Exilmuseum which is due to open in 2025 will be located alongside the ruins of the Anhalter Bahnhof train station, where more than 500,000 fled from in the 1930s

Remains of the Anhalter Bahnhof station
Remains of the Anhalter Bahnhof station

Plans for a new museum to tell the story of half-a-million German Jews who fled into exile to escape Nazi persecution are taking shape in the city centre.

The Exilmuseum, scheduled to open in 2025, will be located alongside the ruins of the Anhalter Bahnhof train station in the city centre, the foundation behind it announced last week, as architects fine-tune their designs.

More than 500,000 fled Germany to escape Nazi persecution, most leaving in the 1930s, and the new museum wants to bring to life their stories and biographies, the idea having been born two years ago.

Danish architects Dorte Mandrup will design the museum, which will feature a concave-shaped building stretching out behind the remaining ruin.

The museum, of which former German President Joachim Gauck is patron, will tell the lives of exiles both famous and not, with physicist Albert Einstein among the former. Gauck said he hoped their tales would garner “admiration of the determination they embodied”. 

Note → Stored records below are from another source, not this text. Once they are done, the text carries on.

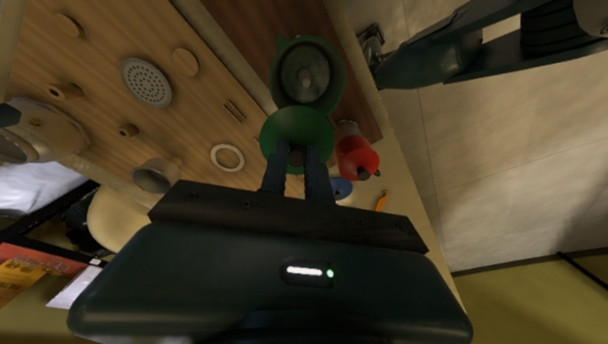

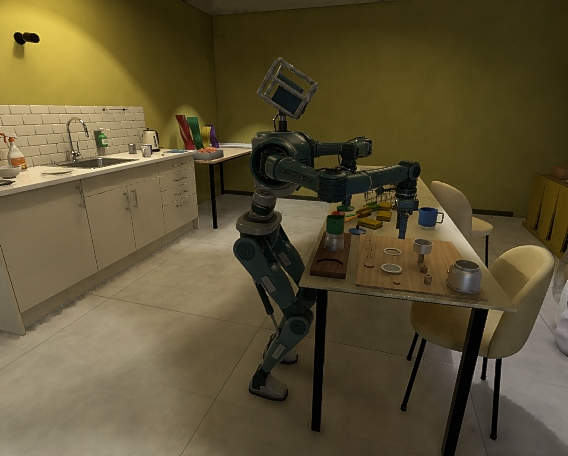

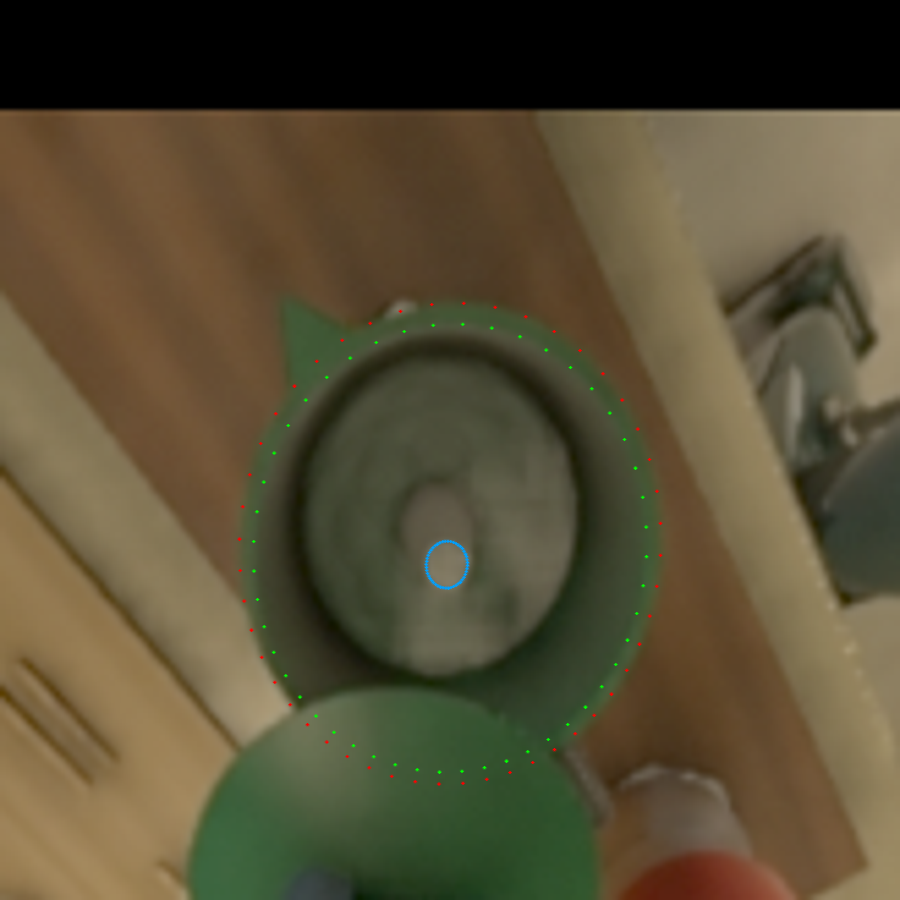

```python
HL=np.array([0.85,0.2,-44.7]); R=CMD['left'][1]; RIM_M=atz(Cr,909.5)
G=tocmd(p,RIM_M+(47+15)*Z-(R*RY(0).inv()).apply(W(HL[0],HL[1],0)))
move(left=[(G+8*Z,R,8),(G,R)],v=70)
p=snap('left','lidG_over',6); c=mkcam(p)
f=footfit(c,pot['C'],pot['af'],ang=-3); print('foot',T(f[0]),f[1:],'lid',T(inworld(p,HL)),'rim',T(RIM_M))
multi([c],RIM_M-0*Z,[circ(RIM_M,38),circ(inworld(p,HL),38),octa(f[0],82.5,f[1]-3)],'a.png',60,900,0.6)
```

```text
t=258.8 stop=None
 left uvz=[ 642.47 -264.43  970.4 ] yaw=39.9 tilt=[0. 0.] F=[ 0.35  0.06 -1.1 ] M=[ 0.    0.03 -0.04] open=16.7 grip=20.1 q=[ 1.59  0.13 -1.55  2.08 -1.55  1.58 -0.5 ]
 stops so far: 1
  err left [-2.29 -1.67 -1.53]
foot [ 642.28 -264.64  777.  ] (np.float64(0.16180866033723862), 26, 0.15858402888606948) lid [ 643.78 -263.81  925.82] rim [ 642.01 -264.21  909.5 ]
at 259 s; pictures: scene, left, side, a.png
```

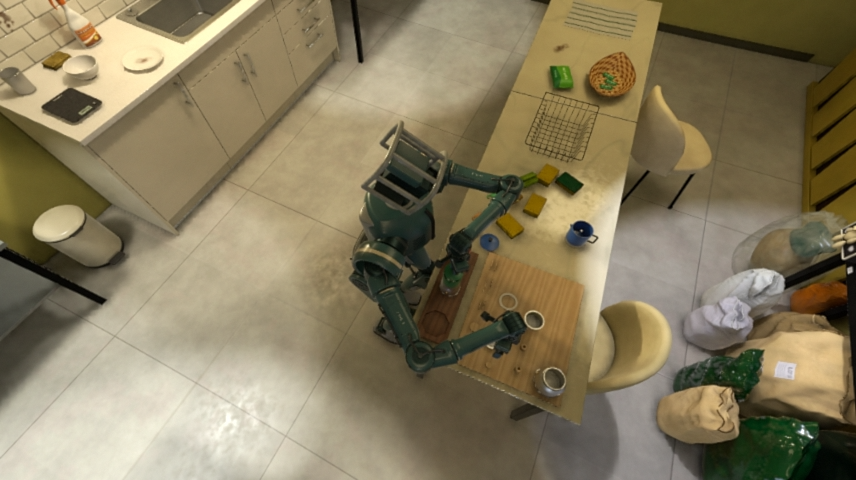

Patron Herta Müller, who was forced to flee to Germany from Romania in 1987, said the ruins of the bomb-damaged station was a perfect choice of location as “parables for returns and farewells”. 

The museum will also tell the story of the train station, which was used to deport Jews, and the Nobel laureate said its preserved entrance gate was a landmark for people who were “torn out of their everyday lives” by the Nazis because of who they were, whether Jews, left-wingers, Sinti, Roma or homosexuals.

“People who had to flee into exile are still not considered victims in Germany,” she said, while museum director Christoph Stölzl added there would be “some very moving stories”.